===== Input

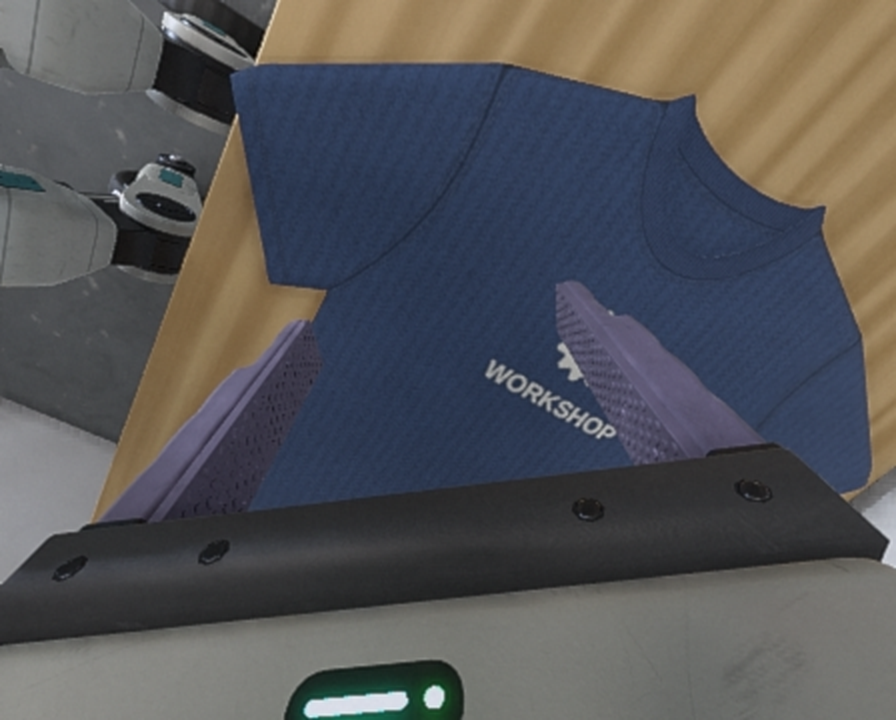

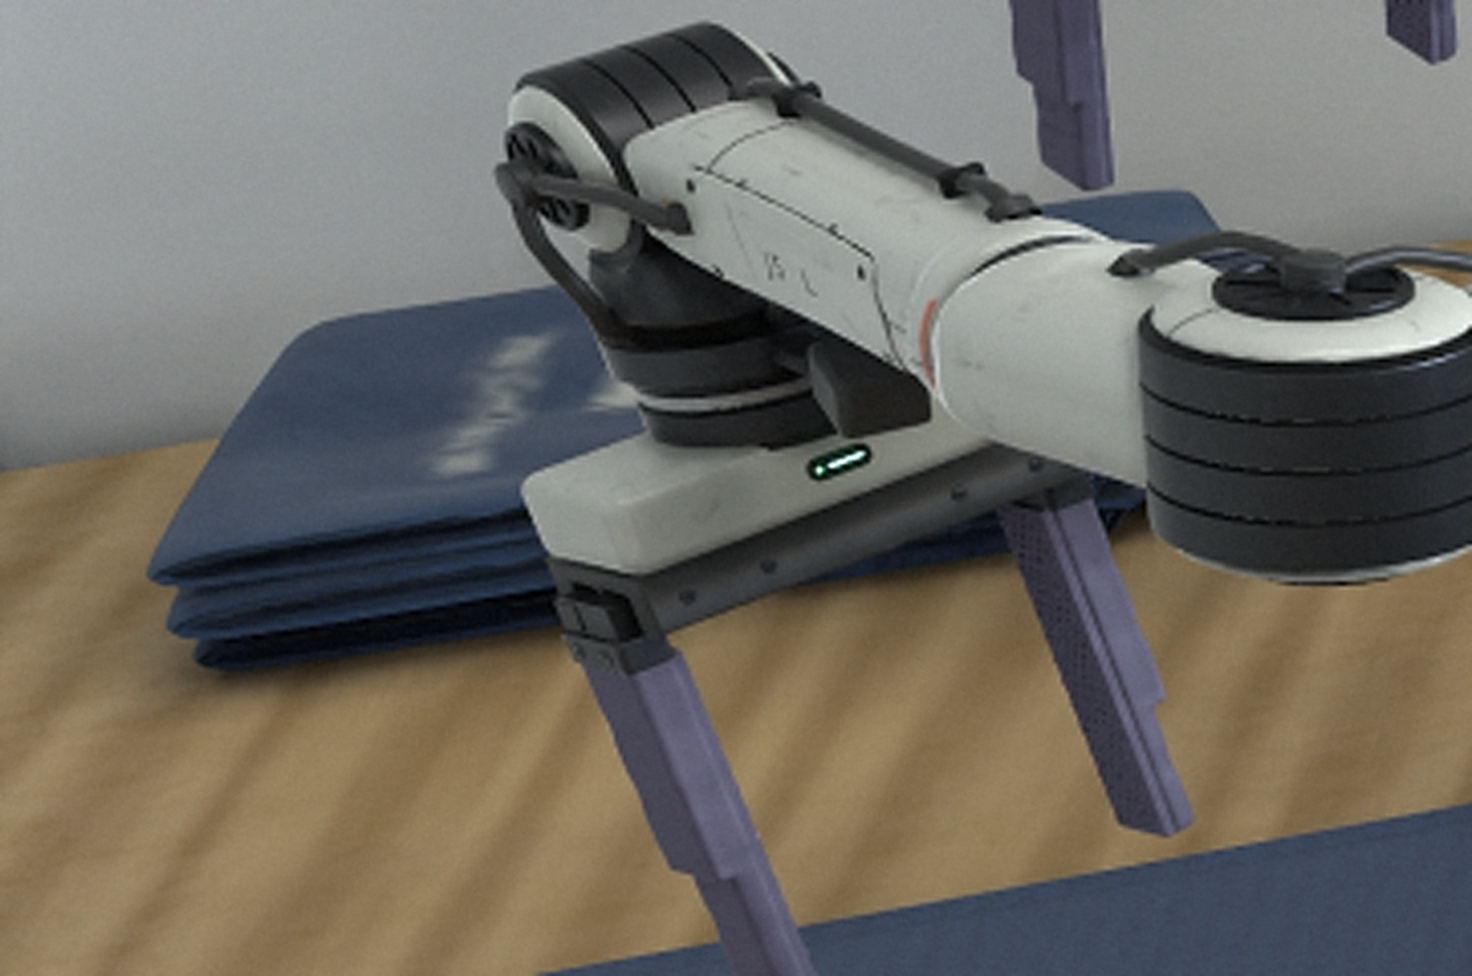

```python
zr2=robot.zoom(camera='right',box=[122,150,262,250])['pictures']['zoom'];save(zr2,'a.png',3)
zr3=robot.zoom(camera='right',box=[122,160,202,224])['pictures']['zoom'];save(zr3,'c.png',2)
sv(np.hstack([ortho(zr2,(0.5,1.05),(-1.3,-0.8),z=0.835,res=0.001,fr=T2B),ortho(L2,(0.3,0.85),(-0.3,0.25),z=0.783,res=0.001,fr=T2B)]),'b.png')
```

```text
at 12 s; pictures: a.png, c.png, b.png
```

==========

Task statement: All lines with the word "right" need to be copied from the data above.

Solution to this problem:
zr2=robot.zoom(camera='right',box=[122,150,262,250])['pictures']['zoom'];save(zr2,'a.png',3)
zr3=robot.zoom(camera='right',box=[122,160,202,224])['pictures']['zoom'];save(zr3,'c.png',2)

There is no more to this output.